Porque el elemento mágico-religioso también resulta imprescindible a la hora de cautivar al personal y potencial votante (en Cuba, país aludido más arriba, también se vota, por increíble que parezca; y no veo, por otra parte, argumentos que me impidan incluirlo en la geografía de las banana republics). Y así, desde el prudente agnosticismo al más militante ateísmo el líder bananero se siente en la necesidad hacer referencia a su proximidad a guías espirituales o creencias religiosas, en el convencimiento de que aquello lo acerca a la masa. “Se me fue un gran amigo, me siento algo solo”, se lamentó Gustavo Petro al conocer la muerte del papa Francisco; al tiempo que en La Habana Raúl Castro aseguró llevar a Francisco en el corazón. El que menos corre, vuela.

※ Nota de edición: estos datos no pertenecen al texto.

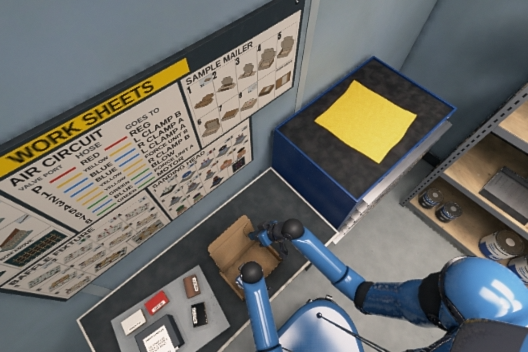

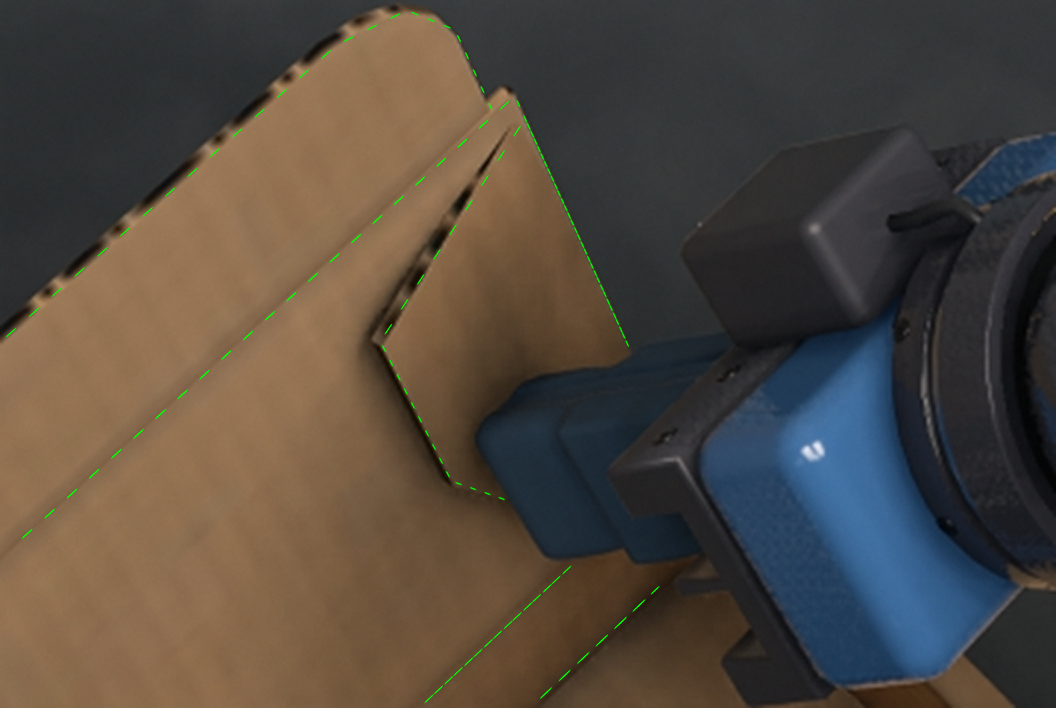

Por eso a la luz de las revelaciones del ex canciller Álvaro Leyva sobre los hábitos de consumo y otras preferencias del jefe de Estado colombiano, me parce que el país sube unos cuantos peldaños por encima del nivel de republiqueta que ha ido adquiriendo en los últimos años con el gobierno de Petro. La prensa seria del mundo ha redescubierto a Colombia con el trino de las 3:40 de la mañana con el que Gustavo Petro puso en bandeja de plata la humillación a la que lo sometió Donald Trump. Y ahora diarios como Financial Times o The Guardian divulgan unos episodios más propios de un país de tambor y maracas que de una nación seria.

Los hechos son de sobra conocidos. Quiero detenerme sin embargo, en otro episodio de esta semana, que apunta a que la degradación de las costumbres y el trato entre las instituciones no puede descender más bajo. Los insultos proferidos por el presidente de la República al presidente del Senado, Efraín Cepeda,  atribuyendo a la madre del Sr. Cepeda la profesión de cuatro letras, parecen indicar que aquí ya se han volado todos los límites de la decencia. Todo vale. Preparémonos para lo peor en los meses finales de un gobierno tabernario.

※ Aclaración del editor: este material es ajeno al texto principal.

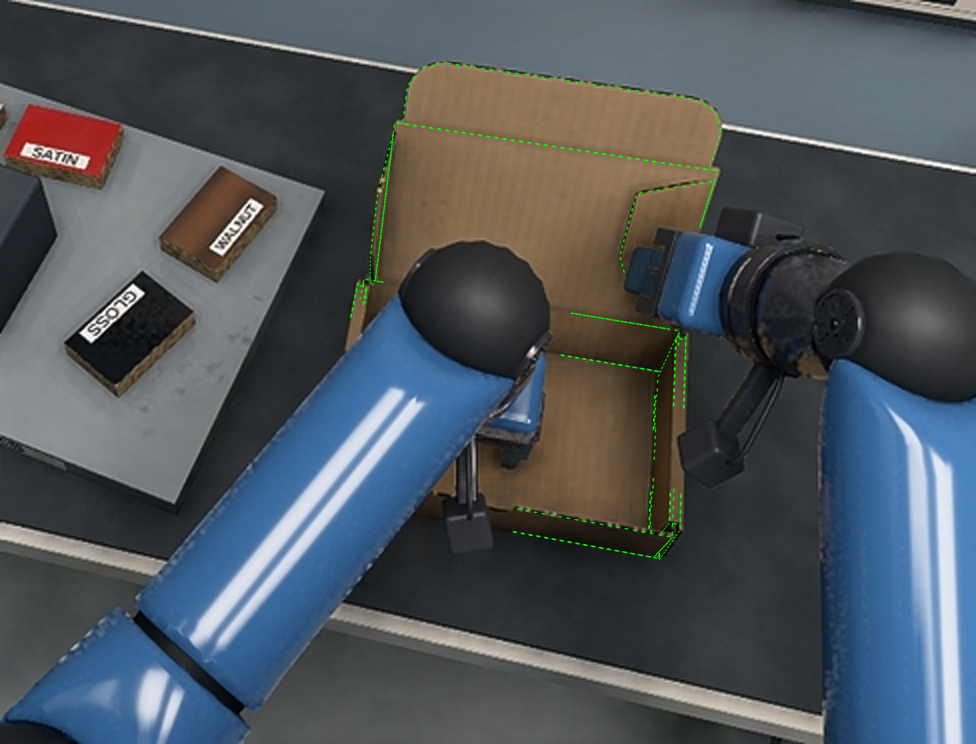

En todo caso, a raíz de las recientes revelaciones, de las inexplicables ausencias, de los groseros desplantes, de los extraños hábitos de Petro, en un país serio ya se habrían puesto en marcha hace tiempo los mecanismos previstos en la Constitución para declarar la incapacidad física del Presidente de la República. Pregunté a un ex senador constituyente, más con intención retórica que con la posibilidad de aclarar dudas al respecto, si se echaría mano de ese instrumento en las actuales circunstancias.

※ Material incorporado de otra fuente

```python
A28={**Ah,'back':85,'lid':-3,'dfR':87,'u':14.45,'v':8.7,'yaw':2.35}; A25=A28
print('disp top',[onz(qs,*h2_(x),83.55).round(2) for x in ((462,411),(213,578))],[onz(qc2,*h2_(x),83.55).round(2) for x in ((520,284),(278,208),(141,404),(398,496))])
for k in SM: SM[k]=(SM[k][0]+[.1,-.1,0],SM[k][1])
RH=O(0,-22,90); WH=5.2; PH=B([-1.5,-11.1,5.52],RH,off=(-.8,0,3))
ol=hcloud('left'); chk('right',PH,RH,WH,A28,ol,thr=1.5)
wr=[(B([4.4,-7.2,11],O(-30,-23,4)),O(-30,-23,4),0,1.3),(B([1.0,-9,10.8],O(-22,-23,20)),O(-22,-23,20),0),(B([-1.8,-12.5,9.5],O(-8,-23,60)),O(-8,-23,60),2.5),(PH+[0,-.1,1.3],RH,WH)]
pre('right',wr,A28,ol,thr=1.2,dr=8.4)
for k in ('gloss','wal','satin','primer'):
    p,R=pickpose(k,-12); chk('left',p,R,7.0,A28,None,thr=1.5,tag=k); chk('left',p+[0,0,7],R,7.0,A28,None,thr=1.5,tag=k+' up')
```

“El Congreso puede abrir un proceso por indignidad y por incompetencia para el ejercicio de las funciones y destituirlo, pero no lo van a hacer. Nuestra política es inmadura, no alcanza para tanto. El resultado es la condena para la sociedad y para el país a vivir en la humillación y la minusvalía”, fue su respuesta realista y desesperanzada.